EXCLUSIVE: Here Is One Action the U.S. Can Take Now to Deter a Chinese Invasion of Taiwan

War is Possible, Time to Start Prepping For All Kinds of Emergency Situations that Might Arise!

Guest post by Lawrence Sellin, PhD

There is one immediate action the US can take to prevent a Chinese invasion of Taiwan.

According to the official website of the U.S. military health system, humanitarian assistance and disaster response (HADR) are core capabilities of the Department of Defense, which has quickly deployed relief personnel and resources to all corners of the globe:

  • In Operation TomodAchi, after the Japanese earthquake and tsunami in 2011—U.S. forces were instrumental in delivering food, water, blankets, clothing, and medical supplies to support Japanese civilian and military partners.
  • During Typhoon Haiyan in the Philippines, Service Members were on the ground working with the Philippine military to provide essential medical treatment and supplies.
  • During the Ebola epidemic in West Africa, Service Members were involved in constructing treatment centers and providing logistical support to stem the spread of infection.
  • In the aftermath of the devastating 2015 Nepal earthquake, U.S. military personnel were instrumental in supporting relief efforts with transportation and medical treatment, and where previous training exercises with the Nepalese military significantly improved their capacity to respond to the crisis.

In 2007, I commanded such a humanitarian mission to the nation of Mali in West Africa, which involved a wide variety of U.S. active duty and military reserve medical personnel in conjunction with special operations forces operating against Al-Qaeda in the Islamic Maghreb.

In the last month, two important meetings took place ostensibly to address the economic and military threat posed by China.

On September 24, 2021, amid much media coverage, the first in-person meeting of Quadrilateral Security Dialogue or “Quad” comprised of the United States, India, Japan and Australia met in Washington, D.C.

The Quad meeting ended with a joint statement reaffirming the four nations’ commitment to a “free and open” Indo-Pacific region, but without even using the word “China” or containing any statement on military cooperation and China’s increasingly aggressive economic and military posture.

Less well-publicized, but perhaps more consequential, was an August 27th virtual “security” discussion held between two Japanese Liberal Democratic Party politicians, both defense specialists, and two counterparts from Taiwan’s ruling Democratic Progressive Party.

Even private discussions between politicians as those held on August 27th would have been unthinkable just five years ago.

As described in Grant Newsham’s recent article:

One announced outcome of the Aug. 27 meetings was to have Japanese and Taiwan Coast Guards cooperate on humanitarian assistance and disaster relief (HADR).

Such an approach provides a foundation for similar unprecedented, but much needed cooperation between the United States and Taiwan under the guise of joint humanitarian operations.

Joint U.S. – Taiwan HADR exercises should be initiated eventually leading to a joint operations center in Taiwan manned by a U.S. personnel with military experience.

While working for IBM’s Network Centric Operations business practice, we developed the software and procedures for a successful HADR operations center.

In crisis situations, it is imperative to rapidly assemble multinational coalitions and cross-organizational teams with the expertise required to respond effectively.
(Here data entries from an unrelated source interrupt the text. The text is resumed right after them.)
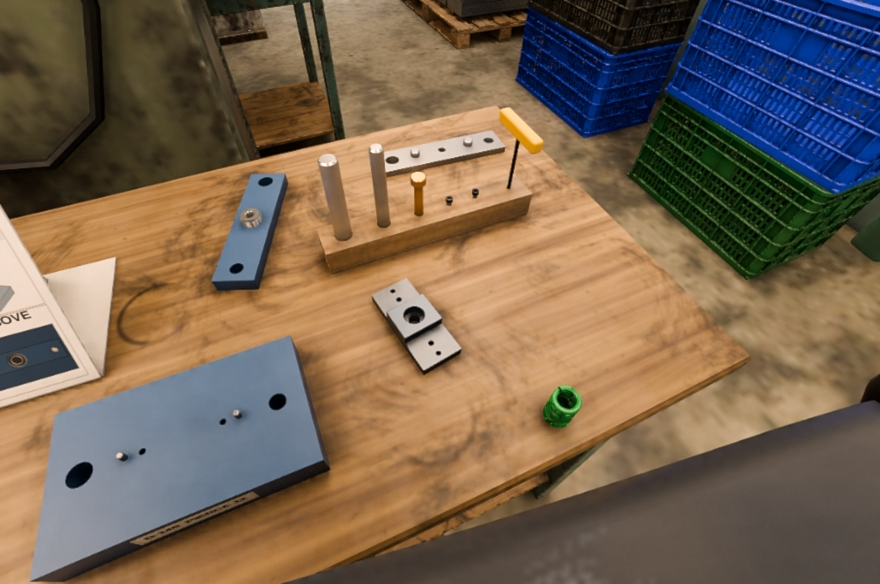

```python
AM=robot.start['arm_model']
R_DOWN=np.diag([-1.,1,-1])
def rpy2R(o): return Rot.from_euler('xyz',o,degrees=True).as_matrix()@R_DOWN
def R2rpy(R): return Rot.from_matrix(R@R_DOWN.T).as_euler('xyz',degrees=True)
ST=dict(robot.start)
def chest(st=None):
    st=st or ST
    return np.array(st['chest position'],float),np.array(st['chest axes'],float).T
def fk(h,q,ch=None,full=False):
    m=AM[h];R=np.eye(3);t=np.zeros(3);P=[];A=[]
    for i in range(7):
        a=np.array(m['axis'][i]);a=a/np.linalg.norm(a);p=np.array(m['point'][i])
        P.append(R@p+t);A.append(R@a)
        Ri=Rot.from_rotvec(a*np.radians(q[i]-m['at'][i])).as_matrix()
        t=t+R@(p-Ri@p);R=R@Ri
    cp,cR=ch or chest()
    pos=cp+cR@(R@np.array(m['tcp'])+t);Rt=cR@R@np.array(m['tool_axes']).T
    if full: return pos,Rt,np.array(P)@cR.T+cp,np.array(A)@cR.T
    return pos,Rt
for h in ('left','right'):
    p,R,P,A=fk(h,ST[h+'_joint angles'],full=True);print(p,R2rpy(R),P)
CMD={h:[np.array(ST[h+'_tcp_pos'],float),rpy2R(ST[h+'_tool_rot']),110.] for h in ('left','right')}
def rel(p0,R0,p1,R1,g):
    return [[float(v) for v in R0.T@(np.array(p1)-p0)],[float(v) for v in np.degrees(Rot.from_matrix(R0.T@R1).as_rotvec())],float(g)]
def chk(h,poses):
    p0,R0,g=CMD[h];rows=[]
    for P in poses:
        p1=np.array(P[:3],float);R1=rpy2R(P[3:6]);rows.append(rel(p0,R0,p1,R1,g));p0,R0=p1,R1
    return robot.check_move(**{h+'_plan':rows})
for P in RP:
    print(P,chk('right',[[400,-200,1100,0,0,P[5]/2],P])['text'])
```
These teams need the ability to coordinate and communicate with each other across jurisdictional boundaries.

The responsibilities of such a center would be to address the critical command and control challenges associated with multinational collaboration and data exchange in HADR or potential military emergencies.

The rapid establishment of a joint U.S. – Taiwan HADR operations center in Taiwan would have an enormous psychological impact both on Taiwan and the People’s Republic of China and provide reassurance to the Quad and other nations of the U.S. commitment to a “free and open” Indo-Pacific region.